Indeed, the sort of Christian language of the United States as slouching toward Gomorrah or as a new Babylon sounds more fitting for a leftist critique of American “imperialism” than for those who once heralded a kind of civil religion that seemed to confuse, if not merge, piety with Americanism.
I found myself asking not long ago, “How did the ‘God and country’ Christians become so unpatriotic? Why do so many self-proclaimed ‘Christian nationalists’ seem to hate their own nation? Why do many progressives seem dismissive of any progress?”
This actually should not perplex us. Psychologists have a category for disordered personalities that idealize and then discard. The person whose spouse is expected to meet all spiritual, emotional, and physical needs—to be the perfect “soulmate”—is usually headed for divorce. The parents who build their entire lives around their children’s accomplishments usually end up estranged from them, or even hating them. We cannot love that which is important but not ultimate if we expect it to be ultimate.

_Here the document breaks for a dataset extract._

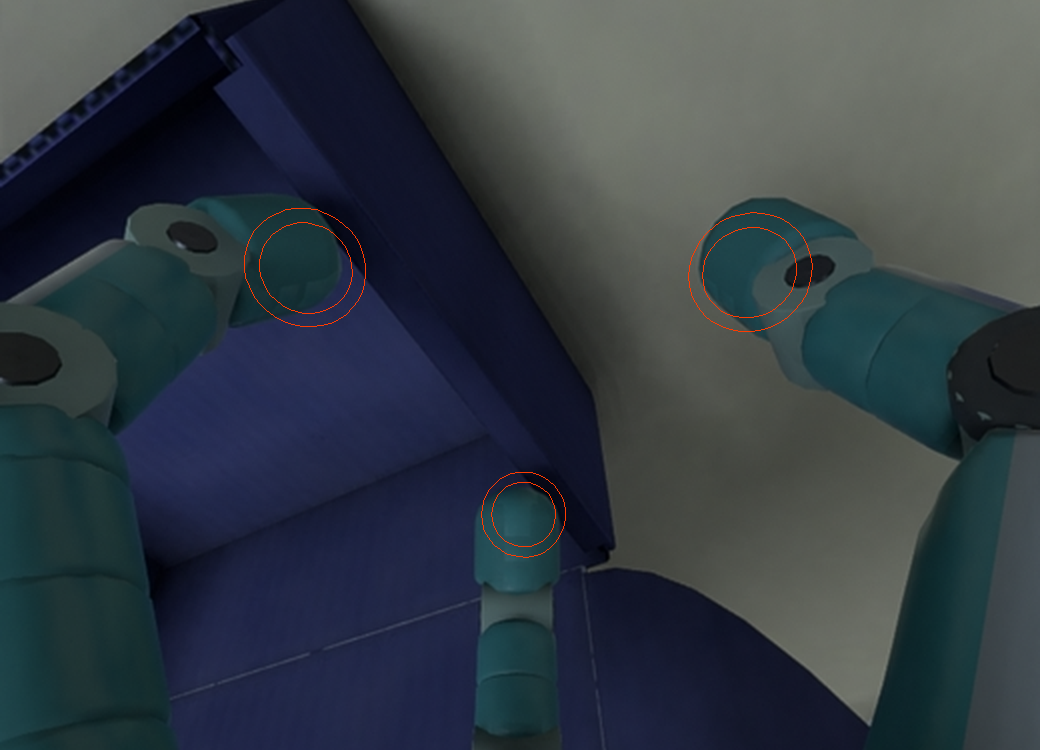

That’s what idolatry always does. We expect our idols to fulfill meanings and purposes they never can. When they disappoint us, we tend to reject and rage against them before seeking some other idol where we repeat the process.
A progressive with a view of an upwardly moving and utopian future will ultimately resent anything short of utopia—even if it is an engine so uniquely conducive to justice and human flourishing as liberal democracy. And a conservative with an idealized view of a golden age of the past will soon come to resent an era that doesn’t live up to the illusion.

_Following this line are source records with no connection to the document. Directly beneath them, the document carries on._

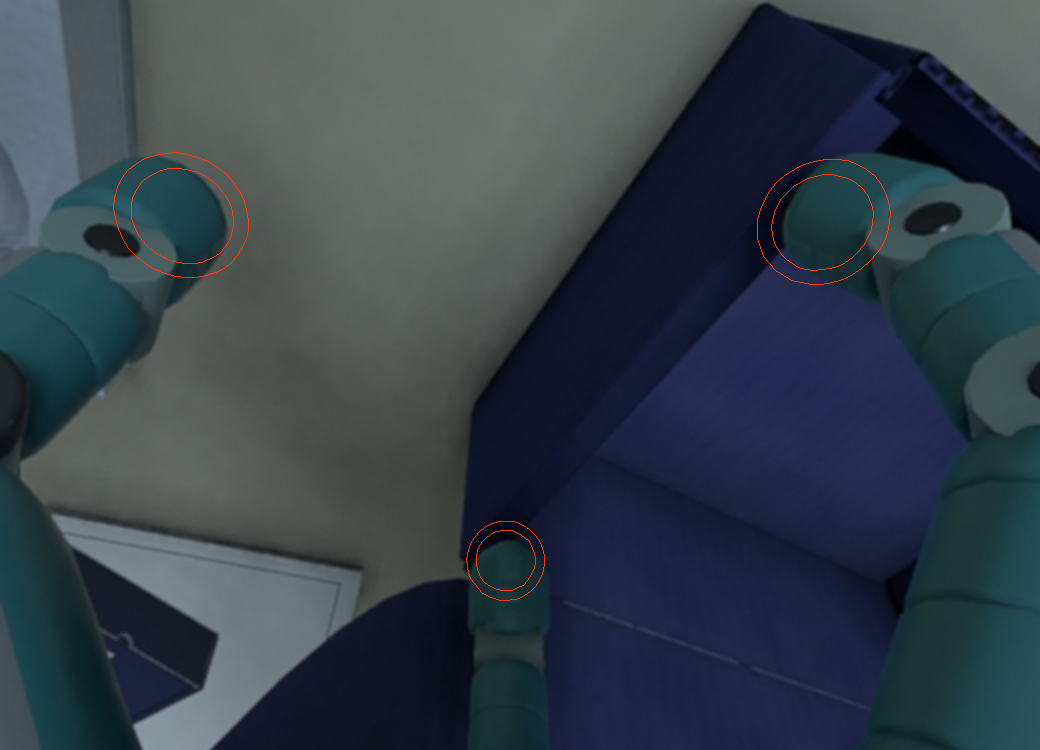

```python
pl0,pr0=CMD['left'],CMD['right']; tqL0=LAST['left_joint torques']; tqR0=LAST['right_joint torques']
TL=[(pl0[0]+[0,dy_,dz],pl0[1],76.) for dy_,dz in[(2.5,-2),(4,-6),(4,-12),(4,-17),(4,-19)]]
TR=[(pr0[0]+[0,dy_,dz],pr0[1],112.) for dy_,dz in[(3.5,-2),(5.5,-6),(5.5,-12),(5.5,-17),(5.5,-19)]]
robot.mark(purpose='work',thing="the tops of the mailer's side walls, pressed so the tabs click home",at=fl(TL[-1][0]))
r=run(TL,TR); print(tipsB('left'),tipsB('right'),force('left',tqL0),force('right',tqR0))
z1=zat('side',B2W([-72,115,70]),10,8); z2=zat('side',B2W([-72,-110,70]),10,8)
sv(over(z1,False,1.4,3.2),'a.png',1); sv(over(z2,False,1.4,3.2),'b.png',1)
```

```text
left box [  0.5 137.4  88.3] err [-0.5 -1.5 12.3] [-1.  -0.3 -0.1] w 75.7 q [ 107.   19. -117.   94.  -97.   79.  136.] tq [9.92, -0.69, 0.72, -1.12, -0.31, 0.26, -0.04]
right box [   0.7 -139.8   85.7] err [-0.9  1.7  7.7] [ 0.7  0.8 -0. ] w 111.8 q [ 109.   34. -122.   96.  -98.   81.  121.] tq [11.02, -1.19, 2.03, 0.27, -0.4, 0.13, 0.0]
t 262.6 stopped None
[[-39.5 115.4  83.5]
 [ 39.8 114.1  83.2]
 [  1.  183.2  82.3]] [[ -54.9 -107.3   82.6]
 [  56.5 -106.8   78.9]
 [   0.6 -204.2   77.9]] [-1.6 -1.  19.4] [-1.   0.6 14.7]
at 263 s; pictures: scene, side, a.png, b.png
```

The Messiahs who don’t live up to our expectations of them are quickly tossed aside for the Barabbases whom we believe will.
The American founders were not the Christian models that some forms of Christian propaganda (otherwise known as “lies”) have told us. These same founders were not the cartoon supervillains that other forms of propaganda would characterize them to be either. They were sinners who aspired to something they never lived up to—and that we don’t live up to either. The genius was that they didn’t seek to wipe away those tensions.
E. B. White—author of Charlotte’s Web and Stuart Little—taught an entire generation of Americans grammar and the craft of writing. Many of us had our high-school term papers marked up for deviating from the Strunk and White Elements of Style.
In 1936 White argued that not only was the United States Constitution not a sacred document but that it isn’t even a grammatical one. White noted that “We, the people of the United States, in order to form a more perfect union” is language meant to turn “many a grammarian’s stomach, perfection being a state which does not admit of degree.” Something is either perfect or imperfect. It can’t be “more perfect” or “less perfect.”
In this one case, though, White was willing to sacrifice the rules. “A meticulous draughtsman would have written simply ‘in order to form a perfect union’—a thing our forefathers didn’t dare predict, even for the sake of grammar.”
A Christian view of humanity should free us to differentiate between a claim to perfection and an aspiration to that which is “more perfect.”
Every era is shot through with grace, and every era since Eden falls short of the glory of God. We can love our parents or our children or our spouses not in spite of the fact that they are flawed but precisely because they are not intended to be our gods.
We can, those of us who are Americans, love America—with all of its flaws and failures—precisely because we don’t expect it to be the kingdom of God.
Christian nationalism can never end in patriotism because it confuses the ultimate and the proximate. Progressive utopianism can never result in patriotism because it does the same.
Genuinely kingdom-first Christianity, though, can and should free us from nationalism, nativism, and perfectionism to truly love God and country, because we know the difference between the two.
Russell Moore is the editor in chief at Christianity Today and leads its Public Theology Project.